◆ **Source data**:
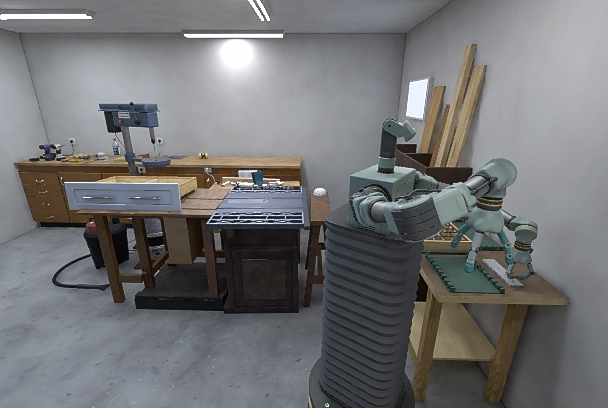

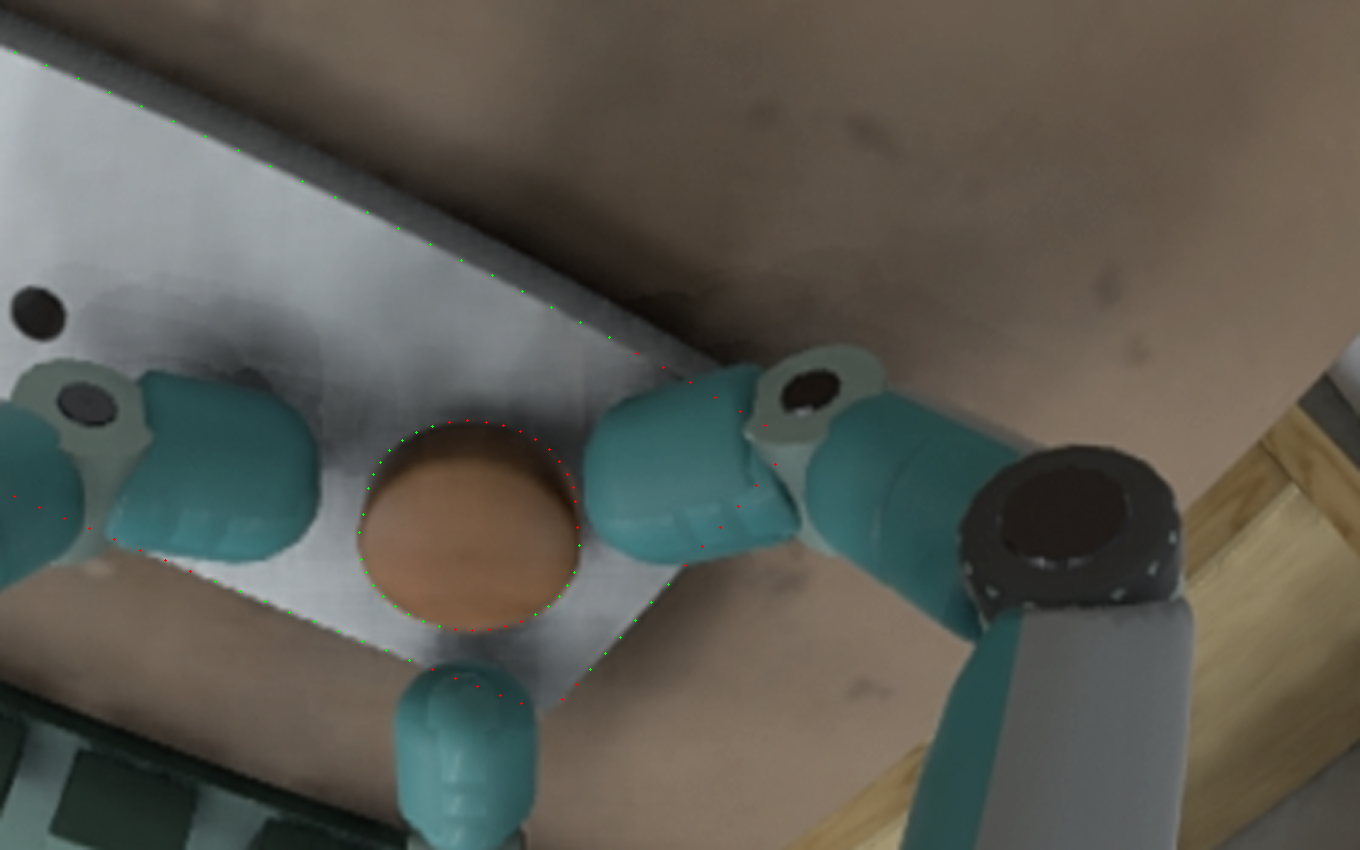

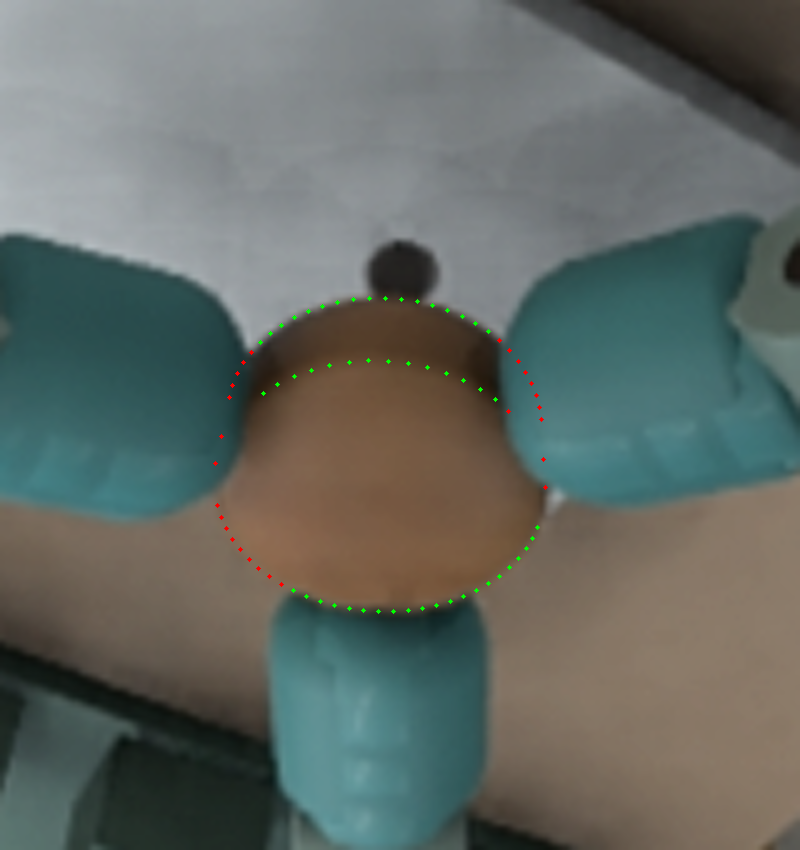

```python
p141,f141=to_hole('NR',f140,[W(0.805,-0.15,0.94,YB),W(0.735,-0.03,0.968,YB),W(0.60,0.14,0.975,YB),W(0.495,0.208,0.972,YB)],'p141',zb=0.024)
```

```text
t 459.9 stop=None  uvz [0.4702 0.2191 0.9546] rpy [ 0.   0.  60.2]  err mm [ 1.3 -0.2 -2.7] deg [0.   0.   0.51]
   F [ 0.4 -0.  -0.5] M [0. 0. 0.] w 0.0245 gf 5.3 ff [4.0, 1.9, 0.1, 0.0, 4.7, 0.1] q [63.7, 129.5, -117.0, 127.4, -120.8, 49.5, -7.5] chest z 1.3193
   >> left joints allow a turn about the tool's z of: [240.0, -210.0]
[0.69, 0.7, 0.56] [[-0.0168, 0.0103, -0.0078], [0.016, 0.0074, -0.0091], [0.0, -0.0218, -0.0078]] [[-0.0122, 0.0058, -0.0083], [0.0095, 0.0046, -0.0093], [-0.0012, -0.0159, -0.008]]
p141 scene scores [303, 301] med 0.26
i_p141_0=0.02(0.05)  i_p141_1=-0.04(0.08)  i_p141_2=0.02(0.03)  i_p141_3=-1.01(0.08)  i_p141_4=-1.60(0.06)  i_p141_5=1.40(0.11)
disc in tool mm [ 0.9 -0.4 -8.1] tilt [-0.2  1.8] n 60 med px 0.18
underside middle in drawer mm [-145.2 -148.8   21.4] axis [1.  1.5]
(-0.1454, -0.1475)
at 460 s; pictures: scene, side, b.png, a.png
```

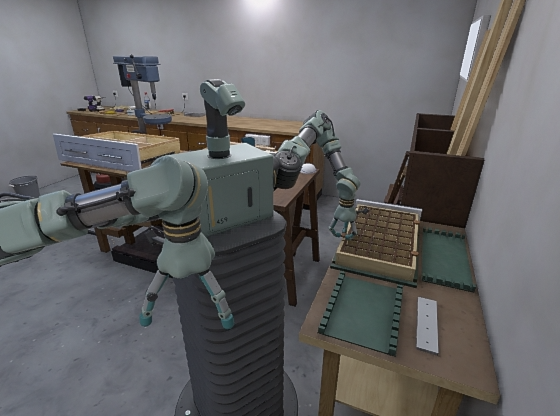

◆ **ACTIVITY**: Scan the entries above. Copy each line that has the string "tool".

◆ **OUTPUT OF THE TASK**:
   >> left joints allow a turn about the tool's z of: [240.0, -210.0]
disc in tool mm [ 0.9 -0.4 -8.1] tilt [-0.2  1.8] n 60 med px 0.18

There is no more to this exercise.